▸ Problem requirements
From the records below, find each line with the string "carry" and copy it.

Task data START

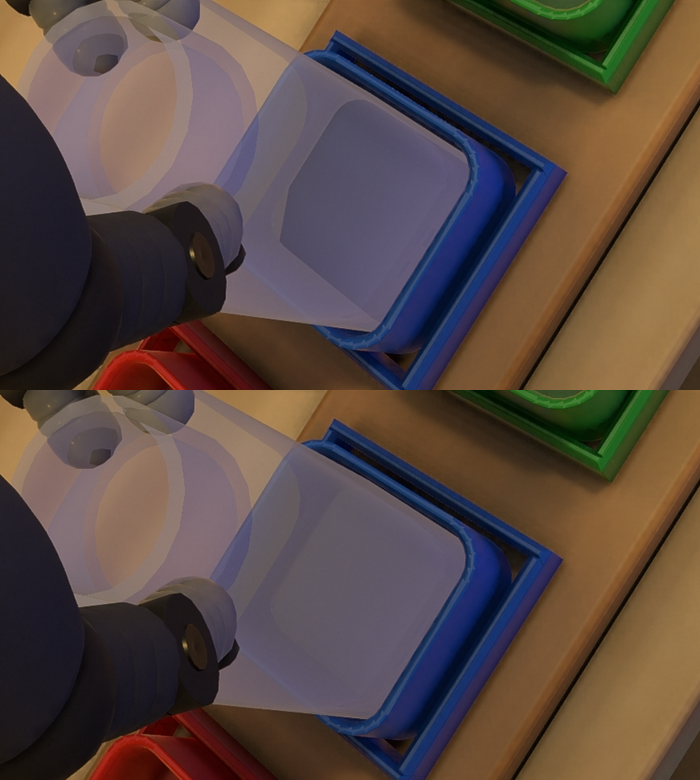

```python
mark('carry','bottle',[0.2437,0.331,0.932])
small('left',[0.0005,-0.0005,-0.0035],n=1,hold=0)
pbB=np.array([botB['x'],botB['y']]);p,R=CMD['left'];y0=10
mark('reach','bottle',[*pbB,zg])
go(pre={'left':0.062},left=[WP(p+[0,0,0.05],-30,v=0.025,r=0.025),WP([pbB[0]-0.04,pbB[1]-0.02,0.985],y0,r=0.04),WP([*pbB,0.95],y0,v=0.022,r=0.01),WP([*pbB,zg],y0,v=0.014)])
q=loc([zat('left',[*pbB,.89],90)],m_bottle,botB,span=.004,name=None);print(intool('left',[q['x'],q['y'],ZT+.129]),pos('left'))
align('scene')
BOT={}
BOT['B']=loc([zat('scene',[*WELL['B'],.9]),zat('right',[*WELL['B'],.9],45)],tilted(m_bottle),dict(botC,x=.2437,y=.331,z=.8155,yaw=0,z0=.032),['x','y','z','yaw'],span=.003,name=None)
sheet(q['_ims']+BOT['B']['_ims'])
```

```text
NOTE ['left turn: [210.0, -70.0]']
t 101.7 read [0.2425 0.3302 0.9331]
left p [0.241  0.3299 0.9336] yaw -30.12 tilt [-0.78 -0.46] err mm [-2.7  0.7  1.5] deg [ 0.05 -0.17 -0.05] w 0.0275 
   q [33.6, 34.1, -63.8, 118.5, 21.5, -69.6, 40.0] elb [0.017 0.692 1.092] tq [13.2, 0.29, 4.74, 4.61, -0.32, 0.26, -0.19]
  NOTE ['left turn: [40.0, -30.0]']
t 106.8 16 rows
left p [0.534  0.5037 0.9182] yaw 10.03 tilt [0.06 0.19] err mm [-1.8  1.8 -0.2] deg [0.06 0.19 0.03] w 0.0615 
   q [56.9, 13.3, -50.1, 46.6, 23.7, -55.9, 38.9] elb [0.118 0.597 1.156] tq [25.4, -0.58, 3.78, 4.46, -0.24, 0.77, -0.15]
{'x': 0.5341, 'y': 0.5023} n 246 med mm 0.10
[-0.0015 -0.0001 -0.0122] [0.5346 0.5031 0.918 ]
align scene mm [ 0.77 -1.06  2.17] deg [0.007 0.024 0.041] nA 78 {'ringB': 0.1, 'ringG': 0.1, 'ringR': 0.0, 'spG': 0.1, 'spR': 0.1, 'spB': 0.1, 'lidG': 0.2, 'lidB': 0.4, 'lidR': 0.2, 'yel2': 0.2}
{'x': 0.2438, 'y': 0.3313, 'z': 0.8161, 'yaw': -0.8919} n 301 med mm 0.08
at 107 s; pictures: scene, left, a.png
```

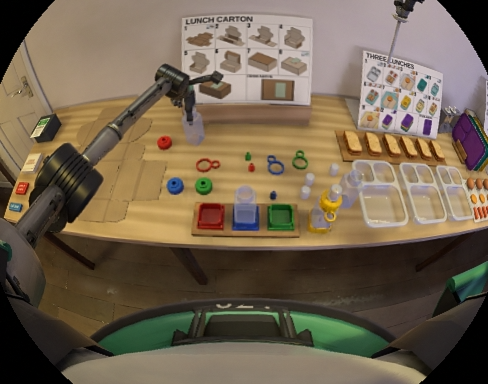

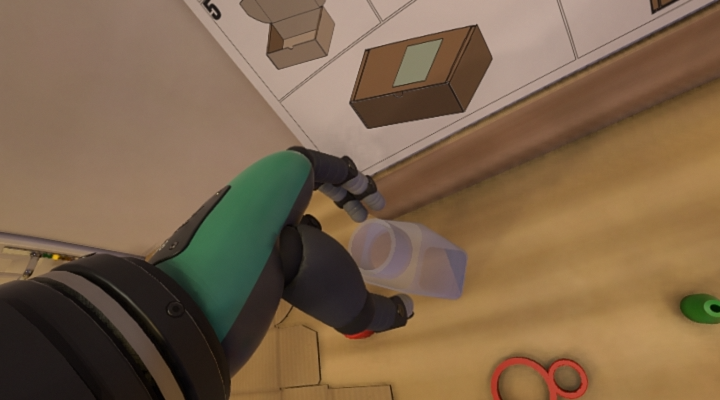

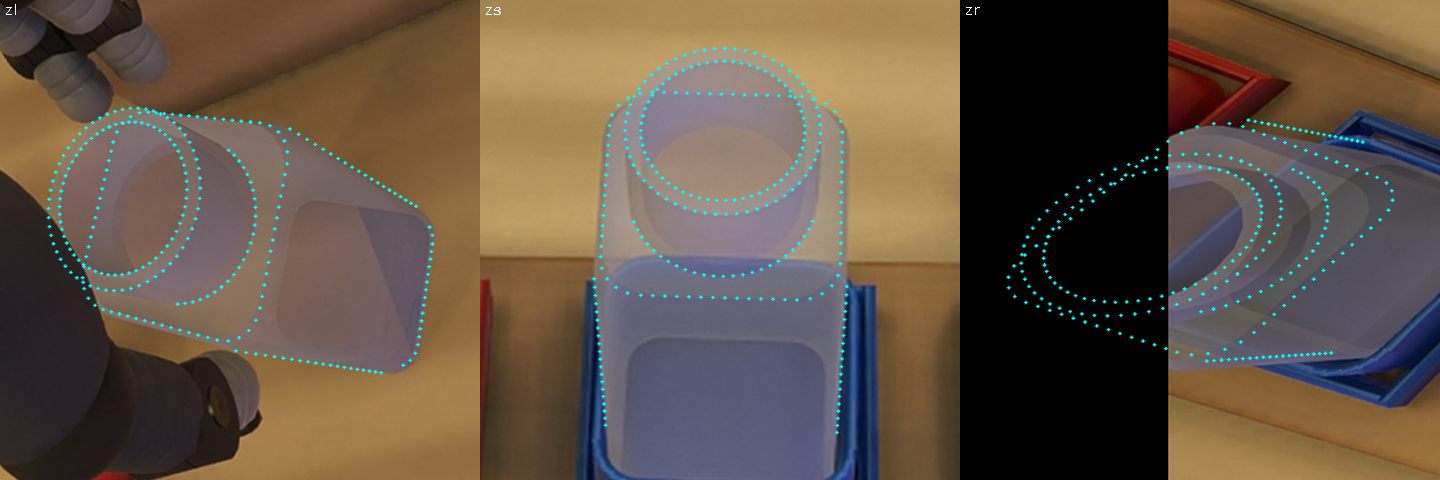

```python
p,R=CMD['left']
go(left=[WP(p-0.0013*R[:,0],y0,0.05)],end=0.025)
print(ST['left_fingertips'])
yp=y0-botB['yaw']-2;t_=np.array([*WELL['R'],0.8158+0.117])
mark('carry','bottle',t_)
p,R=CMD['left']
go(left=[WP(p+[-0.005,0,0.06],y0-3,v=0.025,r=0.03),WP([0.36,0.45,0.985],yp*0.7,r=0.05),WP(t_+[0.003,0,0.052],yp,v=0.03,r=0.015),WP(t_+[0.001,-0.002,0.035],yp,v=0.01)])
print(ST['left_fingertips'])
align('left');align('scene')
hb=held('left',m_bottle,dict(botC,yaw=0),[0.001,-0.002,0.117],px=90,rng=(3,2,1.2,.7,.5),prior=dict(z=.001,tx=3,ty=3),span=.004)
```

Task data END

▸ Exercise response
mark('carry','bottle',[0.2437,0.331,0.932])
mark('carry','bottle',t_)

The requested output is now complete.